Uzman Klinik Psikolog Aslıhan Er, hamile bir annenin yaşadığı stresin, karnındaki bebeğe de etki edebileceğini ve bunun depresyona yol açabileceğini söyledi.
Uzman Klinik Psikolog Aslıhan Er, depresyonun her yaşta olabileceği gibi anne karnındaki bebekte de olabileceğini belirterek, başlıca nedenini ise annenin yaşamış olduğu stres olarak açıkladı.
Annenin, karnında gelişmekte olan fetüse yaşadığı stres ve üzüntüyü aktarması çok olası bir durumdur. Aslıhan Er ise bu konuda annenin bebeğe aktardığı stresin, bebeğin büyüme evrelerine etki edeceğini ve tüm evreleri stresli geçirebileceğini belirtti.
Annenin yaşadığı hangi sıkıntılar, ne şekilde bebeğe geçiyor?

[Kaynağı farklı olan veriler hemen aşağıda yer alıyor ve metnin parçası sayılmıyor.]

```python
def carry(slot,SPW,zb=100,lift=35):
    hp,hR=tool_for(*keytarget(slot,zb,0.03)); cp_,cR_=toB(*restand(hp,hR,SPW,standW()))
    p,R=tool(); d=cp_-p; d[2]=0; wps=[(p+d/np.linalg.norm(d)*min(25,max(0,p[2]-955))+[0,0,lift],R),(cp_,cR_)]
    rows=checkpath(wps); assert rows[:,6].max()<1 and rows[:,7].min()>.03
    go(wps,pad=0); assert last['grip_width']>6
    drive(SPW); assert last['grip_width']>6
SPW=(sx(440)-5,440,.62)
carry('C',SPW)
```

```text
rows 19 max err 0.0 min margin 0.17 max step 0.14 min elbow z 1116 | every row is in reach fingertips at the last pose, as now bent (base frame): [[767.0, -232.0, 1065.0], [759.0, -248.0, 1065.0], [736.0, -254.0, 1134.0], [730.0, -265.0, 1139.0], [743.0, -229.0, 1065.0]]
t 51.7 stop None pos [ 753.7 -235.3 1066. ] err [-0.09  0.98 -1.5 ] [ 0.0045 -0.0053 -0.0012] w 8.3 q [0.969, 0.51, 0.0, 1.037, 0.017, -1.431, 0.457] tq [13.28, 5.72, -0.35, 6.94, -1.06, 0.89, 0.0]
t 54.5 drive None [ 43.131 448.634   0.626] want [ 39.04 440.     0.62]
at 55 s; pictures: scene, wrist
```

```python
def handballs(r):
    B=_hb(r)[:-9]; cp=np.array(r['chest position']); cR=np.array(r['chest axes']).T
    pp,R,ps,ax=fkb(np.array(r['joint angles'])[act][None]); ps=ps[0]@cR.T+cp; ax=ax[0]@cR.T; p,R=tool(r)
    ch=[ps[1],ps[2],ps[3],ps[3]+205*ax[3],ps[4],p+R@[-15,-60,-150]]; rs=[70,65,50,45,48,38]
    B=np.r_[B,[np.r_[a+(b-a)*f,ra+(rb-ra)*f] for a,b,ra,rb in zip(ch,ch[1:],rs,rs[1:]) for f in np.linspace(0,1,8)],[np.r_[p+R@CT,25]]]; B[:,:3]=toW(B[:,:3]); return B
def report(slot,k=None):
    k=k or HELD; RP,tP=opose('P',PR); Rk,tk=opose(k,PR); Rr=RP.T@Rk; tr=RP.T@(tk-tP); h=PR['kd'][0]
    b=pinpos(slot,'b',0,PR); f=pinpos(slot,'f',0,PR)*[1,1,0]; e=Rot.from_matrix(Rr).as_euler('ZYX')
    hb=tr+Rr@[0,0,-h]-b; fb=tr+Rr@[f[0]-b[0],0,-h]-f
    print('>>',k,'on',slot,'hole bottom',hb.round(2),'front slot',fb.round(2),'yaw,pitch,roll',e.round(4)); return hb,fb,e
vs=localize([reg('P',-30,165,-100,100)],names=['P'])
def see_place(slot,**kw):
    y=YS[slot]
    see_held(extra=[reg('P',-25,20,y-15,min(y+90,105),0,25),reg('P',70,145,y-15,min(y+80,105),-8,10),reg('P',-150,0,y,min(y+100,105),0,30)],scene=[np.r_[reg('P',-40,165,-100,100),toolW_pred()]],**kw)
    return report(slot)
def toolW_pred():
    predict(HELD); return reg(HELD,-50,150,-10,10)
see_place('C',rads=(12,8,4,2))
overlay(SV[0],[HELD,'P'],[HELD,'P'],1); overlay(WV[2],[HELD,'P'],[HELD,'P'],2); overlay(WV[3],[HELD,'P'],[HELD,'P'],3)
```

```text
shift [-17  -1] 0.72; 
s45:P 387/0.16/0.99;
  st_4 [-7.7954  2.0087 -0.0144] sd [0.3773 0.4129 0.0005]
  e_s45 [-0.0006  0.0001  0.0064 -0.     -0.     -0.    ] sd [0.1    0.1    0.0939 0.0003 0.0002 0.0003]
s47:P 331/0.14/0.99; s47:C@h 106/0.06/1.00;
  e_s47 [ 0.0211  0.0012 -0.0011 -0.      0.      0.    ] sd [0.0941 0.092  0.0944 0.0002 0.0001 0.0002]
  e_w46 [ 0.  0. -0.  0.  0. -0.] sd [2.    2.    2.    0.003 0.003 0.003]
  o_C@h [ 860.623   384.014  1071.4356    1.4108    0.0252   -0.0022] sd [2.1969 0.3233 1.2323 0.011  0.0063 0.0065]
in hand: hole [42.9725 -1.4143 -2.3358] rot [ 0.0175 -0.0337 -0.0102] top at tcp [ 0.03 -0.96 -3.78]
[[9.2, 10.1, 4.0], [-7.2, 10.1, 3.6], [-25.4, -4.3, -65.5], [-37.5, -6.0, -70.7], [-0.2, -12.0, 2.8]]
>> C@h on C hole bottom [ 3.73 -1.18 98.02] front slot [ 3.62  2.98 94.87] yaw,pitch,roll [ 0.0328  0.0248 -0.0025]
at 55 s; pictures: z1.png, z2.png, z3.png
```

Aslıhan Er, fetüs döneminde dahi annenin yaşadığı duygusal olumsuzlukların, stresin, yoksulluğun veya herhangi bir stres anksiyete ile çocuğa aktarımını görebileceğimizi belirterek, “Bu nasıl oluyor dersek bizler normal yetişkin bireyler bir sıkıntı yaşadığımızda aldığımız stresin somatik halini bedenimize aktarıyoruz. Baş ağrısı, baş dönmesi, ensede uyuşukluk, el de titreme, kalp çarpıntısı gibi şeyler vücudumuza aktarılıyor. Hamile bir anne fetüs halinde olan bebeği bulunduğunda yaşadığı sıkıntıları stresi bebeğe aktarılıyor. Bebeğe aktardığı zaman bebek stresli şekilde yetişmeye başlıyor ve evreleri stresleri şekilde geçmeye başlıyor. Halk arasında ‘bebek depresyonlu doğar mı’ diye söylemler olur ve kesinlikle bebek depresyonlu doğabilir. Bunu da nasıl anlarız anne karnından itibaren bebek zaten stresle büyüdüğü ve her şeyi hissettiği için doğum anında depresyonlu doğum gerçekleşebiliyor” şeklinde konuştu.
Bebeğin depresyonda olduğu nasıl anlaşılır?
Er, doğumun ardından geçen 40 günlük süre içerisinde bebeğin yaşadığı gaz sancılarının ve ağlama krizlerinin depresyon belirtisi olabileceğini söyledi. Hamilelik sürecinde, annenin stres yaşanan zamanları azaltmaması halinde, bebekte kronik bir duruma gelebileceğini açıklayan Er, depresyonun bebeklik evresinden 0-5 yaş evresine kadar ilerleyebileceğini de belirtti. Aşılamayan problemler olduğunu düşünen aileler için psikoterapi ve aile danışmanlığının çözüm olacağını belirterek, destek almanın da önemini vurguladı.